Índice representa, em média, quase 2 mil ocorrências por ano no Estado

Mato Grosso do Sul registrou, ao todo, 21.367 casos de estupro de vulnerável entre 2015 e a última terça-feira (10), conforme dados da Sejusp (Secretaria de Estado de Justiça e Segurança Pública). O índice representa, em média, quase 2 mil ocorrências por ano no Estado.
O maior número da série histórica ocorreu em 2023, quando MS contabilizou 2.277 registros. No ano seguinte, em 2024, foram 2.099 casos e, em 2025, 1.797 ocorrências. Já em 2026, até o dia 10 de março, houve 262 registros.

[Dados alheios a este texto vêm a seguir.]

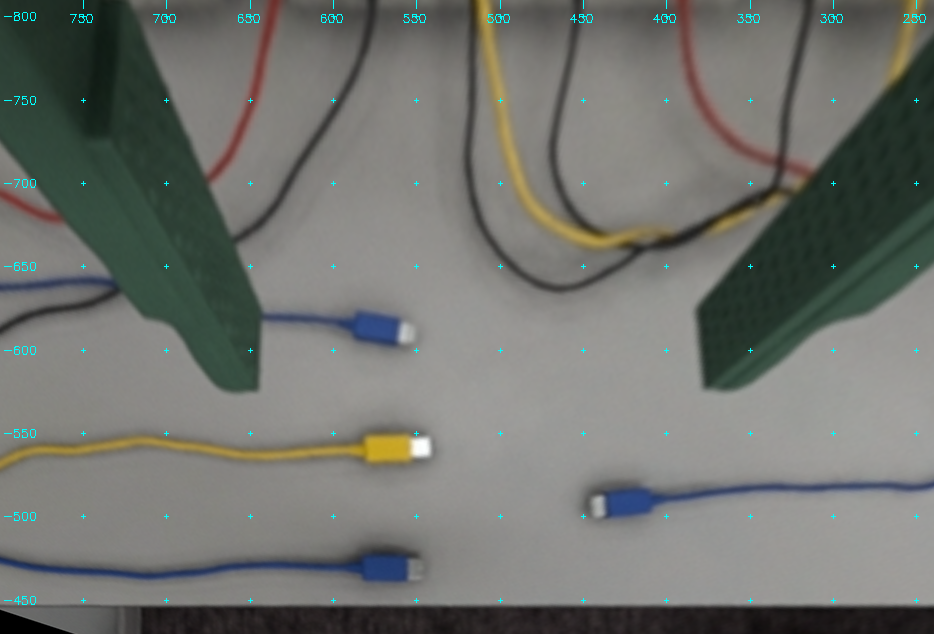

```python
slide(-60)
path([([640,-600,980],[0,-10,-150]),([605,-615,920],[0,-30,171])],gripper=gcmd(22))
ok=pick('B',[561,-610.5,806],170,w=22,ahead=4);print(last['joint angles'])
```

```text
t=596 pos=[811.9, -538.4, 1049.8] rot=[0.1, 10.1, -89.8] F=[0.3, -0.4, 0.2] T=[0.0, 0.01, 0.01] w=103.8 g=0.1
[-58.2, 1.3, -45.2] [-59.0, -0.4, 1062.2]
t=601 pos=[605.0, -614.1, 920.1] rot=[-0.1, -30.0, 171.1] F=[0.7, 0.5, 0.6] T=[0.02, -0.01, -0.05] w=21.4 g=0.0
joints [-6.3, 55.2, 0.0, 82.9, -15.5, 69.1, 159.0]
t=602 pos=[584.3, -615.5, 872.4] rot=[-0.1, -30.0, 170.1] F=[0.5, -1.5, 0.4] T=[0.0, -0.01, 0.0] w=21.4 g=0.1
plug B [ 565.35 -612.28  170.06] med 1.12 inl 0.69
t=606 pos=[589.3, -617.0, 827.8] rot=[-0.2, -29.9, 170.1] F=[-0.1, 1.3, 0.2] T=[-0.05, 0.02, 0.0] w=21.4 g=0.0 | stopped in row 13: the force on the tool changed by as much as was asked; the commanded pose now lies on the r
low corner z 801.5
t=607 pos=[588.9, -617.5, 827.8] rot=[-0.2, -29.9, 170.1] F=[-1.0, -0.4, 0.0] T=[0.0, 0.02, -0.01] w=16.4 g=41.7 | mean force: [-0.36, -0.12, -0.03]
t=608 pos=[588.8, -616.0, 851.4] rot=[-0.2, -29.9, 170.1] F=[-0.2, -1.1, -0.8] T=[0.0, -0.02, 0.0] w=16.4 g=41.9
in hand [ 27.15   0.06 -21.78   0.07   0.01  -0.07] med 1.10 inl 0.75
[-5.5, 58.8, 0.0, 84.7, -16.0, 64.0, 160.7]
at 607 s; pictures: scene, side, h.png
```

O crime caracteriza-se pela prática de ato sexual com pessoas consideradas incapazes de consentir. Assim, a legislação brasileira define como vulnerável qualquer pessoa menor de 14 anos ou que não tenha capacidade de oferecer resistência ou compreender o ato, seja por enfermidade, deficiência ou outra condição.
Presunção absoluta
Visando reforçar o entendimento de que a vulnerabilidade de menores de 14 anos é absoluta, a Lei 15.353/2026 entrou em vigor no último domingo (8), Dia Internacional da Mulher. Deste modo, a criação da norma visa impedir interpretações judiciais que relativizem o crime e, assim, não pode ocorrer a redução ou o questionamento da vulnerabilidade.

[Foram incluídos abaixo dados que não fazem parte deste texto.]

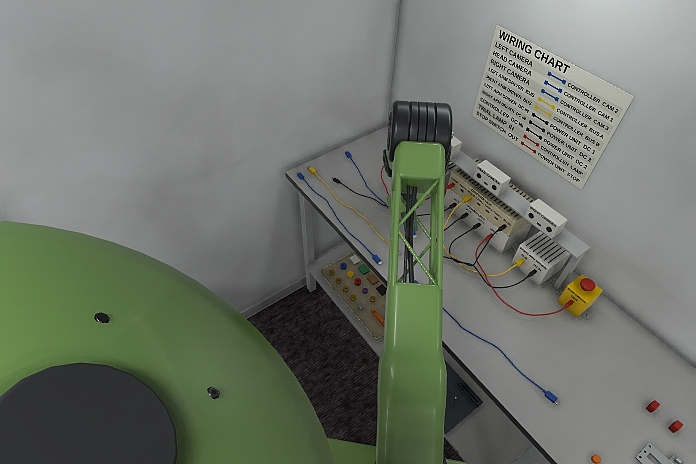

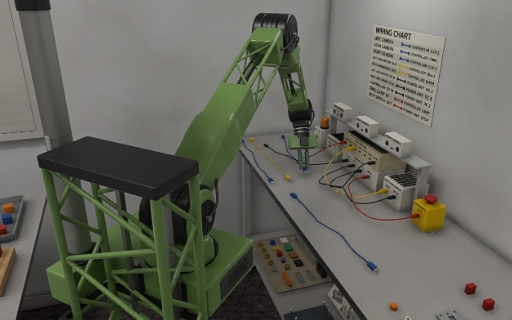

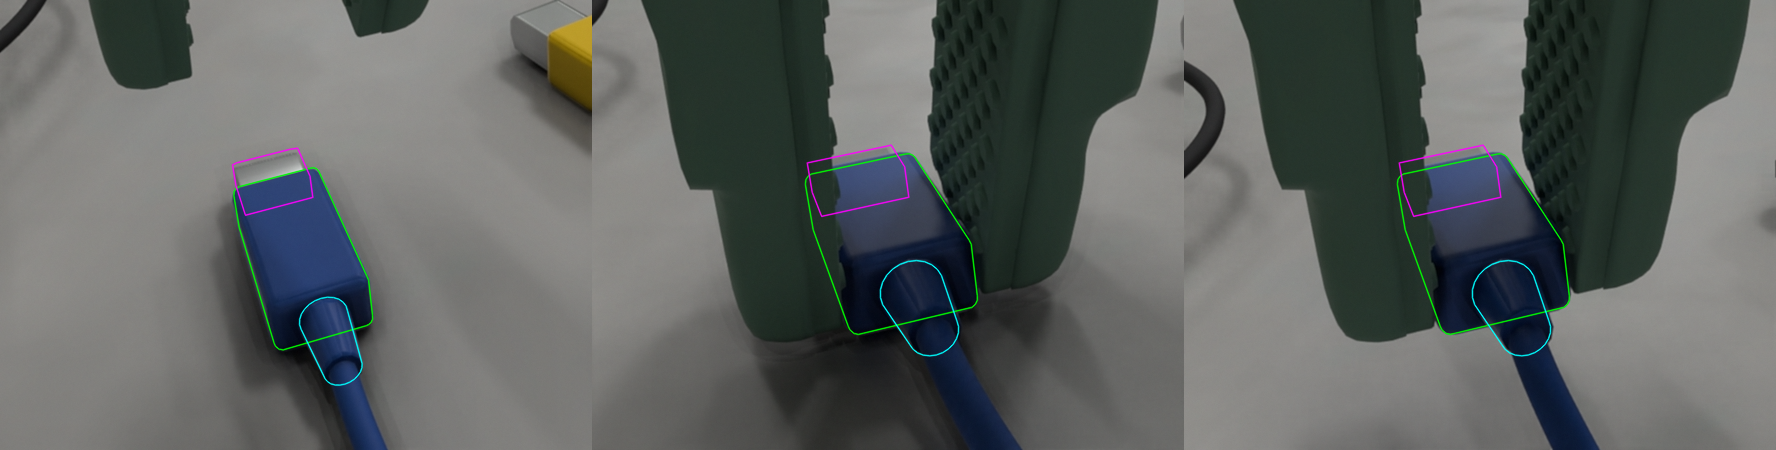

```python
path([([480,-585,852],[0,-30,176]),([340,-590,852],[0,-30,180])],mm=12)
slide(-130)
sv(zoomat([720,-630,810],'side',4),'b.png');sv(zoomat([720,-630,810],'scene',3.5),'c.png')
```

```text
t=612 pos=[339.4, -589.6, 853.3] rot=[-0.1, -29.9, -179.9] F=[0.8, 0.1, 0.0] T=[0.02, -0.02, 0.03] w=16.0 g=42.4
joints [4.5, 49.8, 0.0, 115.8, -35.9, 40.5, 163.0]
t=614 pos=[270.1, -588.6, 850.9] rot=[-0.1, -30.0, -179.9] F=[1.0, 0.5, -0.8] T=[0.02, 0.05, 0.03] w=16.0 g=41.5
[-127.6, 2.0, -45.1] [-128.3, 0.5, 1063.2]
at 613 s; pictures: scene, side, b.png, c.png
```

Além disso, a mudança na legislação ocorreu após repercussão nacional de decisões judiciais que questionaram a caracterização do crime em casos envolvendo adolescentes. Nas ocasiões, a vulnerabilidade das vítimas foi questionada devido a diferentes circunstâncias, como gravidez ou relacionamento prévio.
Caso em Minas Gerais
Um dos episódios que motivaram a discussão ocorreu em Minas Gerais, em fevereiro deste ano. No caso, a 9ª Câmara Criminal do TJMG (Tribunal de Justiça de Minas Gerais) absolveu um homem de 35 anos acusado de manter relação sexual com uma menina de 12 anos. Inicialmente, a decisão considerou fatores como ‘vínculo afetivo consensual’.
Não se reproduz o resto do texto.